The Bare Soul -
March 23, 2008
Romans 1:20 - For since the creation of the world His invisible attributes, His eternal power and divine nature, have been clearly seen, being understood through what has been made, so that they are without excuse.
In the locale that I work, we have many small residential and corporate lakes and ponds. In the Midwest, wherever you find groomed lawns around bodies of waters one will usually find Canadian Geese. Generally, without fail, I will encounter these birds on my daily lunchtime runs. I am one to observe their social aspects with one another and I have noticed that they have distinct seasonal behaviors. For instance, in the winter they are gaggled together and usually don't make much of a fuss if an outsider comes along. However, there is a time in late winter when those two years old and older start to pair up and retreat from the gaggle, some with new mates and for those who are older, with the same mate as they are monogamous. They start to get a little "tense" this time of the year and if you approach the pair too quickly the male will begin to honk as they slowly retreat.
Fast forward a couple of months and the females have begun to lay their eggs. At this time, the male becomes slightly more than tense, but actually aggressive if he thinks that someone is going to molest his mate or their eggs. Several times in the springtime, I have ran by a roosting female only to have the male fly up and down toward my head as it does its best impression of a P51 dive bomber. I have only been hit once by an aggressive male, but they get your attention quickly. Usually a little bit of arm waving will ward them off. Other times, the male will come waddling after me, hissing in a spiteful way for me to vacate the area. In either instance, they are serious about the business of incubating a family and have little patience with intruders or suspected enemies.
Then comes summer. The goslings are close by and they learn to run after mother and father away from apparent danger.
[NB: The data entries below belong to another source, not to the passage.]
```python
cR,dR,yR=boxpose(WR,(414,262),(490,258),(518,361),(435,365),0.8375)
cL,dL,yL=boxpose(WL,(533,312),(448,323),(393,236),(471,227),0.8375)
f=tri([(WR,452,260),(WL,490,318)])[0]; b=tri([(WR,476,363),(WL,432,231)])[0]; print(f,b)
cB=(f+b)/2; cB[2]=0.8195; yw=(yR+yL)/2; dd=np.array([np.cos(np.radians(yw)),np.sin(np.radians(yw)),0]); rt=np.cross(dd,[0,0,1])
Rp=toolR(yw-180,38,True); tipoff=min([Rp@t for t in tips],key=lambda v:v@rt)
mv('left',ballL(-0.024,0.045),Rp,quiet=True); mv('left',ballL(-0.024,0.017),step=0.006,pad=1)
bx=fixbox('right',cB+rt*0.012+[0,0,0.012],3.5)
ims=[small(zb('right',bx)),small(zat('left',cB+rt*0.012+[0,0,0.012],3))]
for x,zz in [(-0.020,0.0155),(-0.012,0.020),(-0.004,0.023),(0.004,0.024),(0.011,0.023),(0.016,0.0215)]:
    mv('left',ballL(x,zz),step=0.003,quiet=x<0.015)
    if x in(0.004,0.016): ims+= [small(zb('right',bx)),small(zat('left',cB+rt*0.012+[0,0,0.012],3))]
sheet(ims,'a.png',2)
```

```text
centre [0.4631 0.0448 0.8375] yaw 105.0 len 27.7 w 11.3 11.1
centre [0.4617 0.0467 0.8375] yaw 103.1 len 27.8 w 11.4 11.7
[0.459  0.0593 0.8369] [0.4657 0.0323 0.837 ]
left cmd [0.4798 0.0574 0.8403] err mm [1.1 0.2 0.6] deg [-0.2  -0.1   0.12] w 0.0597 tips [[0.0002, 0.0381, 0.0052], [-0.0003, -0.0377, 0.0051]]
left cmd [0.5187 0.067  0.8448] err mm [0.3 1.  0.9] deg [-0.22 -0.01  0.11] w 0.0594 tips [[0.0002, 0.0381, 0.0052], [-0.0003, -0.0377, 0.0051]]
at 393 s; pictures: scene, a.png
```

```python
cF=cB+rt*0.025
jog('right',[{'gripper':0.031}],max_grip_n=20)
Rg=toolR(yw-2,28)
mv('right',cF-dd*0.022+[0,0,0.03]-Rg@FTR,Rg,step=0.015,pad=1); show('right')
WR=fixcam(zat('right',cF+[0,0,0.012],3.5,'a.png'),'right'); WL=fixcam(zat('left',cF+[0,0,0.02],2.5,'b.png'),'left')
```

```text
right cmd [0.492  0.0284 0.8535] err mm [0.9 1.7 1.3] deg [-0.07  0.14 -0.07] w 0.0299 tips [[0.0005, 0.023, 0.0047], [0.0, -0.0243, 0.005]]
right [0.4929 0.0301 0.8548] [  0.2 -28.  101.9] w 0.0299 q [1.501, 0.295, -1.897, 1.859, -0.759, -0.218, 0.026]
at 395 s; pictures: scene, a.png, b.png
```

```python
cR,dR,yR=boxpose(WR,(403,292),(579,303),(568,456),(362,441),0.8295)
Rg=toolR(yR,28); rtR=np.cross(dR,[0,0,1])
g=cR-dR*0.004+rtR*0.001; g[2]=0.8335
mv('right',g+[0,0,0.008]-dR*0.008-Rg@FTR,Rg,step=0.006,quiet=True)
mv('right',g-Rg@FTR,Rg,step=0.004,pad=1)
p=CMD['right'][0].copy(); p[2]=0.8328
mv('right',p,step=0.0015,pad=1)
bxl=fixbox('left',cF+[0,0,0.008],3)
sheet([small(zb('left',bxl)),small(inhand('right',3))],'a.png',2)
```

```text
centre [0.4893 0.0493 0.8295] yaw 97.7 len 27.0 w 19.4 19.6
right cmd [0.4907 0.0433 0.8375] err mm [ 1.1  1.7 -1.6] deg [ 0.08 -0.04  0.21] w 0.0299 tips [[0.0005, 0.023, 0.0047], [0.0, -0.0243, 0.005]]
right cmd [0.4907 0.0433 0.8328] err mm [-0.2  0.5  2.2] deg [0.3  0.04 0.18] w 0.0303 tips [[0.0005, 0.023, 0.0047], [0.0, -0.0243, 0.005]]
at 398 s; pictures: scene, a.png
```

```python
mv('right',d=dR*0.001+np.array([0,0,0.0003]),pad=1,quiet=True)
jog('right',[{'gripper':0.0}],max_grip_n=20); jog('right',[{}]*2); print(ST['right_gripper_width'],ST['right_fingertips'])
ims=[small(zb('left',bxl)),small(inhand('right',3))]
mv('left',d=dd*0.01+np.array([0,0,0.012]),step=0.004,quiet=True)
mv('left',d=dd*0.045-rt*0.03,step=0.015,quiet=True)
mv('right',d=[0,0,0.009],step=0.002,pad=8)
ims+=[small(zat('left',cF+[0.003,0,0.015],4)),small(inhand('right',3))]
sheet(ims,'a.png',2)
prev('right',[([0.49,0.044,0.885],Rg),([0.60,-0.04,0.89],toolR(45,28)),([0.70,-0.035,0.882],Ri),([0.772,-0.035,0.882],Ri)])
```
They are teaching their young that it is much preferable to retreat rather than fight a larger "enemy". Finally, fall and winter come when they become a social gaggle again relying on the group and using the group's guidance for the best foraging spots, etc. When I see this protective, survivalist behavior of animals such as geese, it fills me with wonder. I don't struggle with the idea that God created and ordered existence and purpose within all of his creatures and creation. I don't ponder whether our world was created out of a random collision of matter. I see God's hand in everything around me and I wonder at the absurdity to think any other way. "Who else but God would have hard-wired their instincts in such a manner?", I would reflect. How else would they even know that survival is the preferred outcome if God had not written that in their instinct? For truly, if this is a random happen-stance then survival means nothing. Regarding humans, everything becomes relative and non-sensical to attempt to relate survival to our species, not to mention mores' and laws that govern our societies. It would all be meaningless if there was no God and His son the Lord Jesus Christ.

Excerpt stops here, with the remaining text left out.